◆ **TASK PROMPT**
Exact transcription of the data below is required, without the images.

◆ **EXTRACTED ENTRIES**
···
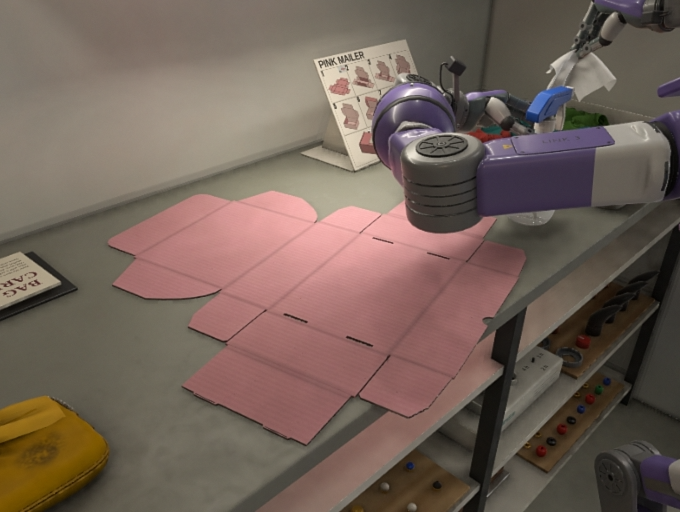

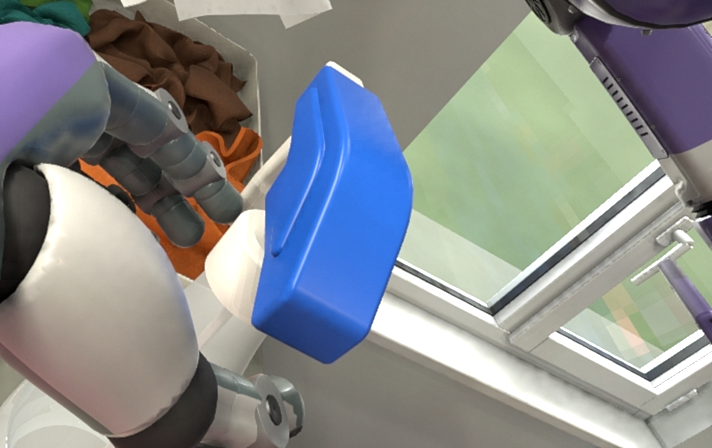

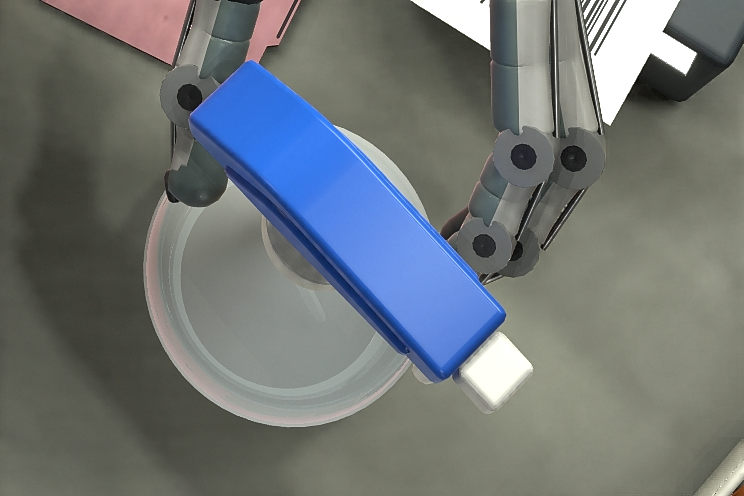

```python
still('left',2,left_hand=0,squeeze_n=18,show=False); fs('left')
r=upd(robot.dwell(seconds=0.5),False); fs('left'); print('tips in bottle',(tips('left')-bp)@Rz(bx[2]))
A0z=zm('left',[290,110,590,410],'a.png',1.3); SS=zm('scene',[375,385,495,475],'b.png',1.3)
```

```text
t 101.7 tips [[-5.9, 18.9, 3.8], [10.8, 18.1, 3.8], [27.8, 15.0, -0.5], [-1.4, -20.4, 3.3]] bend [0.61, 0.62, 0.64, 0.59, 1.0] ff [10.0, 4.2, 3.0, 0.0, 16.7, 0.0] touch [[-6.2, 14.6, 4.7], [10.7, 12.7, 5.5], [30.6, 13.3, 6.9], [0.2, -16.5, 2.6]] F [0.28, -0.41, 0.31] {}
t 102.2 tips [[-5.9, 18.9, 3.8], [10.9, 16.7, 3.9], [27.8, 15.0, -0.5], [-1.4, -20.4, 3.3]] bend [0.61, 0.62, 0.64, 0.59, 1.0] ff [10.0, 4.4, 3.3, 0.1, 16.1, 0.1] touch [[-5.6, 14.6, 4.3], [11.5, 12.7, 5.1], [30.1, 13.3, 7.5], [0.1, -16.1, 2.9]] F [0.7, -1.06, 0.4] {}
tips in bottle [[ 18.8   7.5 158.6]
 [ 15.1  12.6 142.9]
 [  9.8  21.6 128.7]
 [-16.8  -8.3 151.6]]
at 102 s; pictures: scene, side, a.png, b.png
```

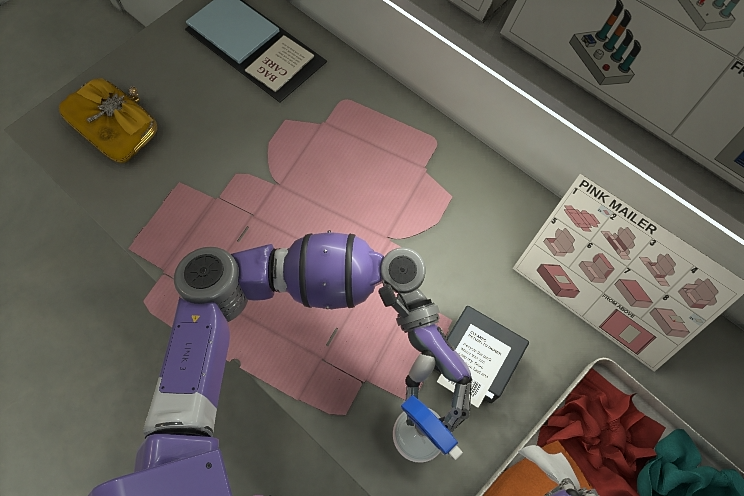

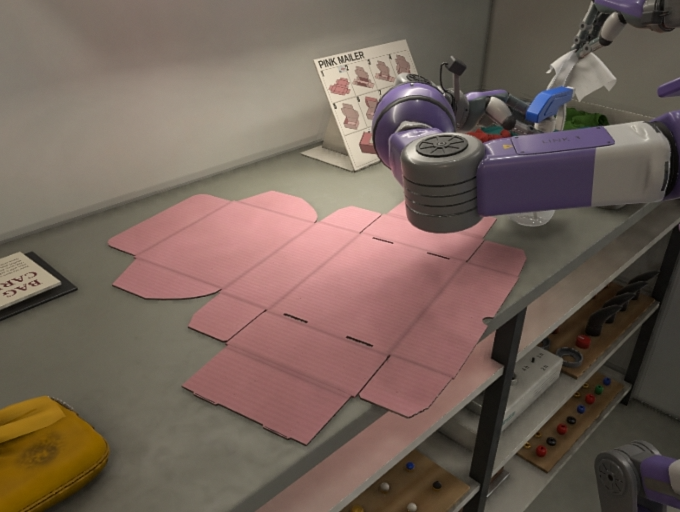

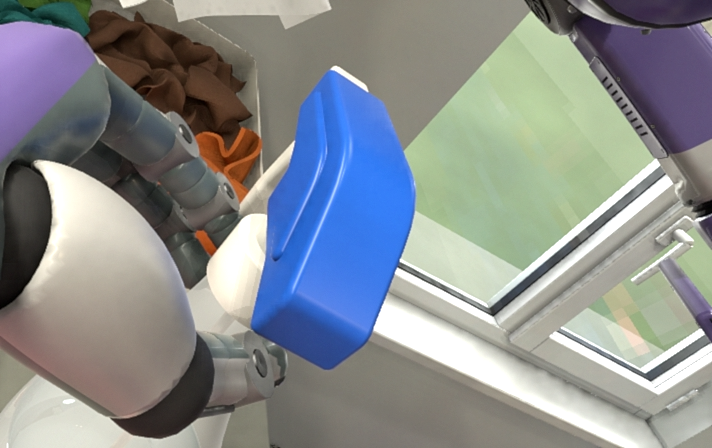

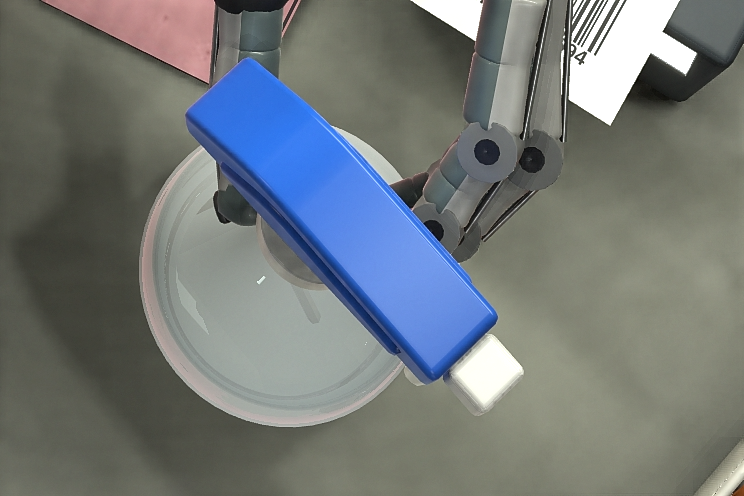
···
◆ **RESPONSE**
```python
still('left',2,left_hand=0,squeeze_n=18,show=False); fs('left')
r=upd(robot.dwell(seconds=0.5),False); fs('left'); print('tips in bottle',(tips('left')-bp)@Rz(bx[2]))
A0z=zm('left',[290,110,590,410],'a.png',1.3); SS=zm('scene',[375,385,495,475],'b.png',1.3)
```

```text
t 101.7 tips [[-5.9, 18.9, 3.8], [10.8, 18.1, 3.8], [27.8, 15.0, -0.5], [-1.4, -20.4, 3.3]] bend [0.61, 0.62, 0.64, 0.59, 1.0] ff [10.0, 4.2, 3.0, 0.0, 16.7, 0.0] touch [[-6.2, 14.6, 4.7], [10.7, 12.7, 5.5], [30.6, 13.3, 6.9], [0.2, -16.5, 2.6]] F [0.28, -0.41, 0.31] {}
t 102.2 tips [[-5.9, 18.9, 3.8], [10.9, 16.7, 3.9], [27.8, 15.0, -0.5], [-1.4, -20.4, 3.3]] bend [0.61, 0.62, 0.64, 0.59, 1.0] ff [10.0, 4.4, 3.3, 0.1, 16.1, 0.1] touch [[-5.6, 14.6, 4.3], [11.5, 12.7, 5.1], [30.1, 13.3, 7.5], [0.1, -16.1, 2.9]] F [0.7, -1.06, 0.4] {}
tips in bottle [[ 18.8   7.5 158.6]
 [ 15.1  12.6 142.9]
 [  9.8  21.6 128.7]
 [-16.8  -8.3 151.6]]
at 102 s; pictures: scene, side, a.png, b.png
```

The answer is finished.